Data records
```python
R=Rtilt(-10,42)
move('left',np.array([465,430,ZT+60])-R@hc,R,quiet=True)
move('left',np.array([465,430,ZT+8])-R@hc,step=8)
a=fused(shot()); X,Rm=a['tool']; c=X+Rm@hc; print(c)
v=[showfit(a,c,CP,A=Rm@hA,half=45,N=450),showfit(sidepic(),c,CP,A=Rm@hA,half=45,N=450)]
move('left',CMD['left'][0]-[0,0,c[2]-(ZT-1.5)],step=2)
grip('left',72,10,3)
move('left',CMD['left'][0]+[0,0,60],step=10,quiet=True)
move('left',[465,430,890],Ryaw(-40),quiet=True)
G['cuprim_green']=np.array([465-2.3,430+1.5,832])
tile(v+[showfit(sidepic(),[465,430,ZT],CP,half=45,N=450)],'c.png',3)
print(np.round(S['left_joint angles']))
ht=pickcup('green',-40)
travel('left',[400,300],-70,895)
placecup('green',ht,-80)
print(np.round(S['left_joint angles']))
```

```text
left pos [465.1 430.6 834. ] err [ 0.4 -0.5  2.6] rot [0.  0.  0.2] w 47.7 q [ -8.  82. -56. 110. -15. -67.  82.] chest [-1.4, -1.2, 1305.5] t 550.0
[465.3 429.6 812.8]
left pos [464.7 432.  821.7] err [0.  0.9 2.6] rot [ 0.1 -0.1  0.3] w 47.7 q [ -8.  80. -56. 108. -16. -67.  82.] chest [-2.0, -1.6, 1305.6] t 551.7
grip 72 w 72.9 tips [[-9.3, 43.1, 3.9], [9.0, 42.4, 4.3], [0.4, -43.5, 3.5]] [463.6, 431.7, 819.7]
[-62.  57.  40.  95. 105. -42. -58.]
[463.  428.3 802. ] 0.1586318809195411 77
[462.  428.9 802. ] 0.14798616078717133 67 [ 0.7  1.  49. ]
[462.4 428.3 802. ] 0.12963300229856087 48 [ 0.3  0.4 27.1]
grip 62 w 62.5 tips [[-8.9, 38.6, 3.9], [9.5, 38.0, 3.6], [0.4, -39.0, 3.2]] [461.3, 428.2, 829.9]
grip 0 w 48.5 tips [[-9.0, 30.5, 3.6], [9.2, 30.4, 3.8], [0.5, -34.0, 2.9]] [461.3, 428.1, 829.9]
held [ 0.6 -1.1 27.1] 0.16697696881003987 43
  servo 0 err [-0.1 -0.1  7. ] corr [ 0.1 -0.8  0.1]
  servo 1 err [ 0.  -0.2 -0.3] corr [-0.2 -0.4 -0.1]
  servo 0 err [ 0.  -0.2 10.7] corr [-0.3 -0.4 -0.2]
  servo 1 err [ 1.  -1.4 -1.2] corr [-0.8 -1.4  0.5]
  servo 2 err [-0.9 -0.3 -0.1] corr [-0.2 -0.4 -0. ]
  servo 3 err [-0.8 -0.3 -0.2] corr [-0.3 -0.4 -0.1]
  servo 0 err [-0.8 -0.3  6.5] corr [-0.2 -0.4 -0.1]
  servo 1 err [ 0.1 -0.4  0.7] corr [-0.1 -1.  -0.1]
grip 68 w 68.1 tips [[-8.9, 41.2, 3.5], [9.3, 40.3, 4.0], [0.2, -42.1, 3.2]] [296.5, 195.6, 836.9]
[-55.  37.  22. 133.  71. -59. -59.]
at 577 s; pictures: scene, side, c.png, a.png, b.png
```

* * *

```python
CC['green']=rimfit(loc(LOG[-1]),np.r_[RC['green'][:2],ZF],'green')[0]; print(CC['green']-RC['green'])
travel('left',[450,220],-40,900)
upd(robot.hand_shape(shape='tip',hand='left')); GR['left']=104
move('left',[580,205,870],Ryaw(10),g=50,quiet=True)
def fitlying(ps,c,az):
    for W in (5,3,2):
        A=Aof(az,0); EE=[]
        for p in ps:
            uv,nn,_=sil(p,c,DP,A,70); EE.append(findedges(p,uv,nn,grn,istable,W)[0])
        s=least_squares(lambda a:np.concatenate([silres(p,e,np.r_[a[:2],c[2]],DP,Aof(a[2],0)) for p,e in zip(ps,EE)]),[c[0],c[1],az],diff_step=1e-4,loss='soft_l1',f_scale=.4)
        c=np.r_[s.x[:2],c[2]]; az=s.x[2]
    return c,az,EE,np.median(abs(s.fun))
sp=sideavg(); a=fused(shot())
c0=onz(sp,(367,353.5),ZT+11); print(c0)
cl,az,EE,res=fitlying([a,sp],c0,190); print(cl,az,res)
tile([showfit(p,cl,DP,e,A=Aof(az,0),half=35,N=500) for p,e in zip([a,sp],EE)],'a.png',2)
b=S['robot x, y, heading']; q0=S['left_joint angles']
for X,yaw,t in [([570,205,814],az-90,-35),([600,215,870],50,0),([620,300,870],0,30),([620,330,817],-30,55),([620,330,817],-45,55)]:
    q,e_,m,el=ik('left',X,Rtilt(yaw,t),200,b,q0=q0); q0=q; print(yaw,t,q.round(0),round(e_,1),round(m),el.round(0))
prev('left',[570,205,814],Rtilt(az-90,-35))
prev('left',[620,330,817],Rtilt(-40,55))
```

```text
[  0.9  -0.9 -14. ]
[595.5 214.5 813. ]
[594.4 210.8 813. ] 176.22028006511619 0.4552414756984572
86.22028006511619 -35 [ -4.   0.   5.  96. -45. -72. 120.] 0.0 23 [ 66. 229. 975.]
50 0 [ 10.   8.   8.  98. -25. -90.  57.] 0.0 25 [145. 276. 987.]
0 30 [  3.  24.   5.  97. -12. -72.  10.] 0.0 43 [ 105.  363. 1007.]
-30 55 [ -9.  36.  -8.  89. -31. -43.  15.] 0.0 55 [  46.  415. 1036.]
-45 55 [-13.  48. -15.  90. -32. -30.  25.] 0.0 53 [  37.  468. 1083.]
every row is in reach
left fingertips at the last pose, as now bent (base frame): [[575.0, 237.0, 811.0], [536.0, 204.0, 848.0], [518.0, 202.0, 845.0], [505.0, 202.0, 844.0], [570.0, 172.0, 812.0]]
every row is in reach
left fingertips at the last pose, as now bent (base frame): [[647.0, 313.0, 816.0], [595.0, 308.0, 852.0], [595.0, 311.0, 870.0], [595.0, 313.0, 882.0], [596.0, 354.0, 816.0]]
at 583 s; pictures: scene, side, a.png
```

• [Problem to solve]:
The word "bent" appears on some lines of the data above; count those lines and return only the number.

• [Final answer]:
2